まず、上手な話し手を目指す前に、一度話を聞く側の立場に立ってみましょう。
どのような話でしたら聞きやすく、ずっと聞いていることができるでしょう?
明るく
かんたん(誰にでもわかる)
簡潔
明瞭
正確
具体性
これらの要素がスピーチを構成する最低限でしょう。これらを満たさない場合、教師のスピーチ、授業は児童生徒にとってストレスのたまる苦痛なものになってしまいます。
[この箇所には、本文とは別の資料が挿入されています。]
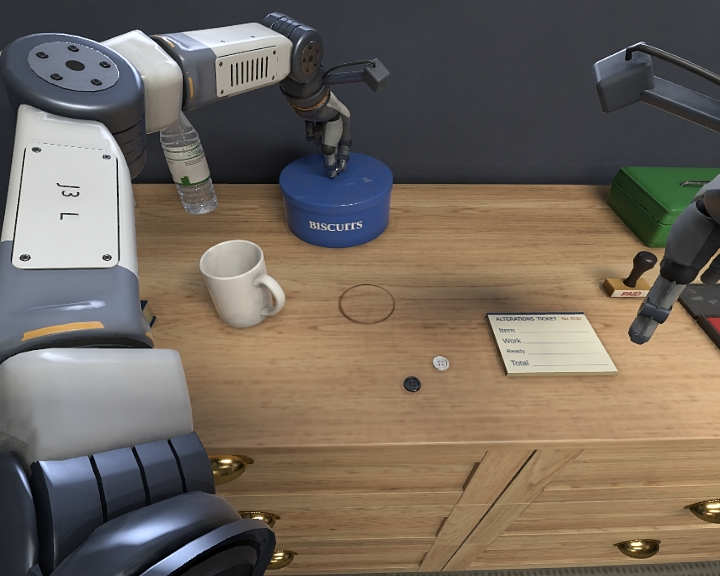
これ以外に内容の深さ、面白さなどももちろん加わってきますが、これらは二の次です。
また、これらの最低条件をクリアするためには当然、生身の人間が話すわけなのですから
声のトーン
声の弱小
スピードの緩急
表情
視線の送り方
などにも当然心配りが必要です。
教師は免状を取って教採に受かったら、赴任一日目からいきなり教壇デビューの特殊な職業です。講師の経験があったとしても、「先生と呼ばれる」人たちのそのほとんどが、話し方・スピーチの専門的トレーニングを受けてきたわけではないのです。
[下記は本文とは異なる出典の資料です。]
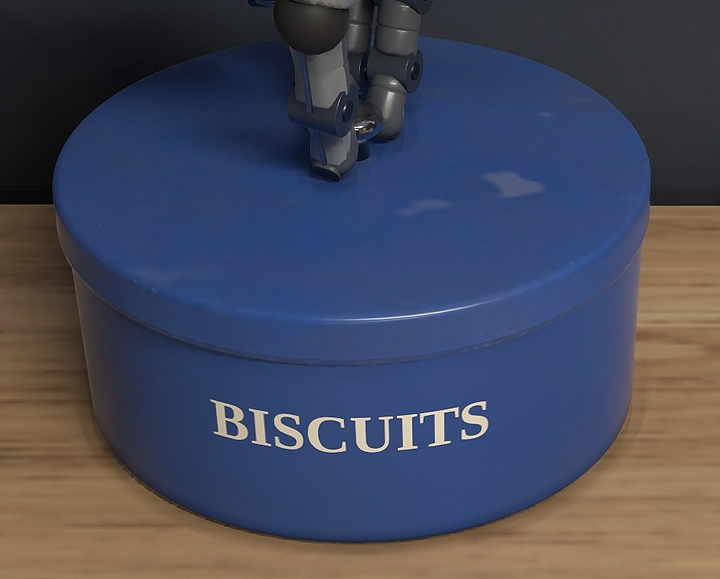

また、「デビュー後」も専門的な鍛錬の機会がある場合は少なく、ほとんどが実践の中で鍛え、磨かれていく~と考えられています。
教師の話は長い
つまらない
何を言っているのか
何を言いたいのか
わからない
などとよく言われる問題の多くは、ここに問題があるような気がしてなりません。自分のスピーチを顧みる機会も、磨いていくチャンスも自分から探って努力していく以外なかなかめぐってこないのですから・・・
私がこの危機的状況を脱したのは、すべてはビデオカメラのお陰です。
こちらの大切さは、これまで何度も話してきましたのであえて今回は触れませんが、自分のスピーチ、授業を自分の眼で正視するということは教師であるならば、とても大切なことです。私もはじめは、自分のスピーチ・姿を自分で見るまでは何かおそろしく、そして実際目にした日には衝撃を受けましたが、いまではいい思い出です。
あらためて繰り返しますが、この「聞くものの立場になってみる」ということはとても大事なことなのです。すべてはここから始まるのですから。きっとあなたも、新たな気付きと発見が得られることを約束します。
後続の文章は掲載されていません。